Tenure : Tennessee

Identifying Effective Teachers Policy

Goal

The state should require that tenure decisions are based on evidence of teacher effectiveness.

Nearly meets goal
Suggested Citation:
National Council on Teacher Quality. (2011). Tenure : Tennessee results. State Teacher Policy Database. [Data set].
Retrieved from: https://www.nctq.org/yearbook/state/TN-Tenure--8

Analysis of Tennessee's policies

Tennessee is on the right track in connecting tenure decisions to evidence of teacher effectiveness.

Tennessee has recently increased its probationary period to five years, and now requires probationary teachers to receive an overall performance effectiveness rating of "above expectations" or "significantly above expectations" during the last two years of the probationary period.

A tenured teacher who receives two consecutive overall ratings of "below expectations" or "significantly below expectations" may be reverted to probationary status until they receive two consecutive ratings of  "above expectations" or "significantly above expectations."

Because Tennessee's teacher evaluation ratings are centered primarily on evidence of student learning (see Goal 3-B), basing tenure decisions on these evaluation ratings ensures that classroom effectiveness is appropriately considered. 

Citation

Recommendations for Tennessee

Ensure sufficient evidence is considered in tenure decisions.
To ensure tenure decisions are based on sufficient evidence of teacher effectiveness in the classroom, Tennessee should consider basing decisions on cumulative evidence of performance, rather than just two years' ratings.   

State response to our analysis

Tennessee recognized the factual accuracy of this analysis.

Research rationale

Numerous studies illustrate how difficult and uncommon the process is of dismissing tenured teachers for poor performance.

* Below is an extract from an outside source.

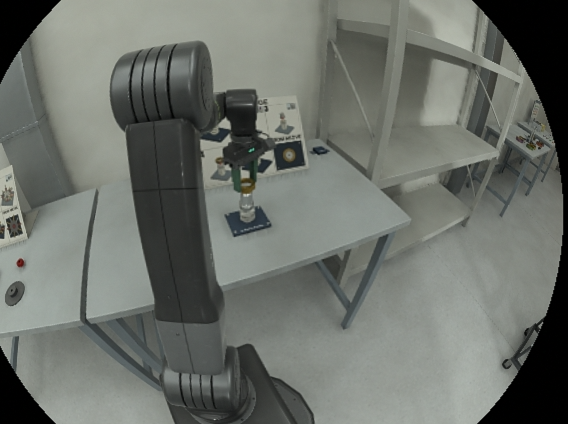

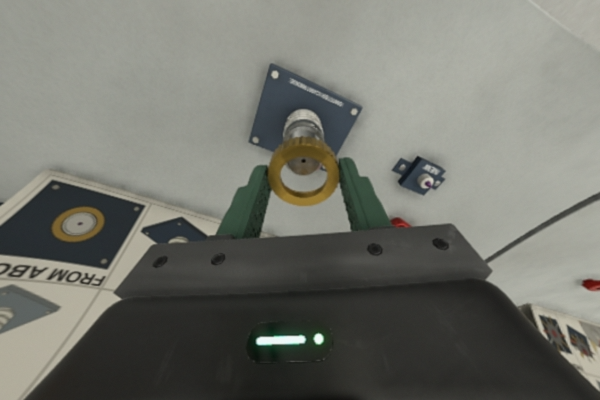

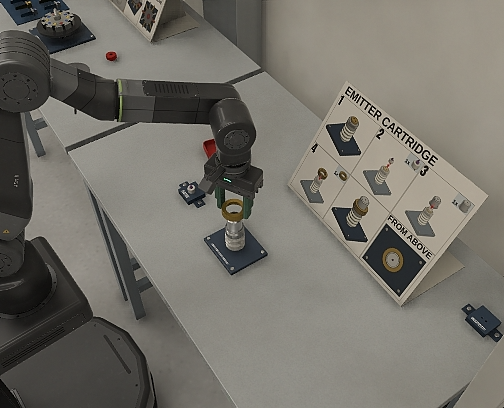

These studies underscore the need for an extended probationary period that would allow teachers to demonstrate their capability to promote student performance.

For evidence on the potential of eliminating automatic tenure, articulating a process for granting tenure, and using evidence of effectiveness as criteria for tenure see D. Goldhaber and M. Hansen, "Assuming the Potential of Using Value-Added Estimates of Teacher Job Performance for Making Tenure Decisions." Center for Reinventing Public Education. (2009).  Goldhaber and Hansen conclude that if districts ensured that the bottom performing 25 percent of all teachers up for tenure each year did not earn it, approximately 13 percent more than current levels, student achievement could be significantly improved. By routinely denying tenure to the bottom 25 percent of eligible teachers, the impact on student achievement would be equivalent to reducing class size across-the-board by 5 students a class.

For additional evidence see Robert Gordon, et al., "Identifying Effective Teachers Using Performance on the Job," Hamilton Project Discussion Paper, Brookings Institute, March 2006.